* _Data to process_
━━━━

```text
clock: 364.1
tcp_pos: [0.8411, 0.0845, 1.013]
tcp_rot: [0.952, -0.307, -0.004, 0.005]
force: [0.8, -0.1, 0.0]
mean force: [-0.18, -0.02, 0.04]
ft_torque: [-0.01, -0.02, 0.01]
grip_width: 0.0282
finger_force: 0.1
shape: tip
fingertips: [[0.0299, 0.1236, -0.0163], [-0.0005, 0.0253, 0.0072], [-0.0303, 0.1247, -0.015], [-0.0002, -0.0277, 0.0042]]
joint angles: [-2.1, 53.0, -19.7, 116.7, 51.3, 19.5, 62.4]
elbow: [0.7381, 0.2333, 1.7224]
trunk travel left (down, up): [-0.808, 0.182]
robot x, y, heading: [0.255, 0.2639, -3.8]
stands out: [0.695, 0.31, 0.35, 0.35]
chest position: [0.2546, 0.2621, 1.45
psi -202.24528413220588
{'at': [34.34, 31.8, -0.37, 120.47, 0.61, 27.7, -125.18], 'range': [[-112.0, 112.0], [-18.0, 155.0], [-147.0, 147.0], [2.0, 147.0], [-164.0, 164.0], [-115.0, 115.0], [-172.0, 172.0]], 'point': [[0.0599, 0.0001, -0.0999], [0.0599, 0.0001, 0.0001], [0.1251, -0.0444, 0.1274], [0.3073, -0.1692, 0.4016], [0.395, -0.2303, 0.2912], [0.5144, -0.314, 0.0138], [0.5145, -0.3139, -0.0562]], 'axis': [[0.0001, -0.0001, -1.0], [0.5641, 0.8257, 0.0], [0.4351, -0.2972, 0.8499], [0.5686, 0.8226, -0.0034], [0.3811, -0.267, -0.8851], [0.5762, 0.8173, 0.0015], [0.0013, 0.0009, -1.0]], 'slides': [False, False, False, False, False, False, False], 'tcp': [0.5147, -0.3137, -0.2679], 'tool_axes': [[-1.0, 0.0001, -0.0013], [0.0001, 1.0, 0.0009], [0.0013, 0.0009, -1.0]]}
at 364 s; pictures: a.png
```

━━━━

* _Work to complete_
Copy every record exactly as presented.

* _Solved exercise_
```text
clock: 364.1
tcp_pos: [0.8411, 0.0845, 1.013]
tcp_rot: [0.952, -0.307, -0.004, 0.005]
force: [0.8, -0.1, 0.0]
mean force: [-0.18, -0.02, 0.04]
ft_torque: [-0.01, -0.02, 0.01]
grip_width: 0.0282
finger_force: 0.1
shape: tip
fingertips: [[0.0299, 0.1236, -0.0163], [-0.0005, 0.0253, 0.0072], [-0.0303, 0.1247, -0.015], [-0.0002, -0.0277, 0.0042]]
joint angles: [-2.1, 53.0, -19.7, 116.7, 51.3, 19.5, 62.4]
elbow: [0.7381, 0.2333, 1.7224]
trunk travel left (down, up): [-0.808, 0.182]
robot x, y, heading: [0.255, 0.2639, -3.8]
stands out: [0.695, 0.31, 0.35, 0.35]
chest position: [0.2546, 0.2621, 1.45
psi -202.24528413220588
{'at': [34.34, 31.8, -0.37, 120.47, 0.61, 27.7, -125.18], 'range': [[-112.0, 112.0], [-18.0, 155.0], [-147.0, 147.0], [2.0, 147.0], [-164.0, 164.0], [-115.0, 115.0], [-172.0, 172.0]], 'point': [[0.0599, 0.0001, -0.0999], [0.0599, 0.0001, 0.0001], [0.1251, -0.0444, 0.1274], [0.3073, -0.1692, 0.4016], [0.395, -0.2303, 0.2912], [0.5144, -0.314, 0.0138], [0.5145, -0.3139, -0.0562]], 'axis': [[0.0001, -0.0001, -1.0], [0.5641, 0.8257, 0.0], [0.4351, -0.2972, 0.8499], [0.5686, 0.8226, -0.0034], [0.3811, -0.267, -0.8851], [0.5762, 0.8173, 0.0015], [0.0013, 0.0009, -1.0]], 'slides': [False, False, False, False, False, False, False], 'tcp': [0.5147, -0.3137, -0.2679], 'tool_axes': [[-1.0, 0.0001, -0.0013], [0.0001, 1.0, 0.0009], [0.0013, 0.0009, -1.0]]}
at 364 s; pictures: a.png
```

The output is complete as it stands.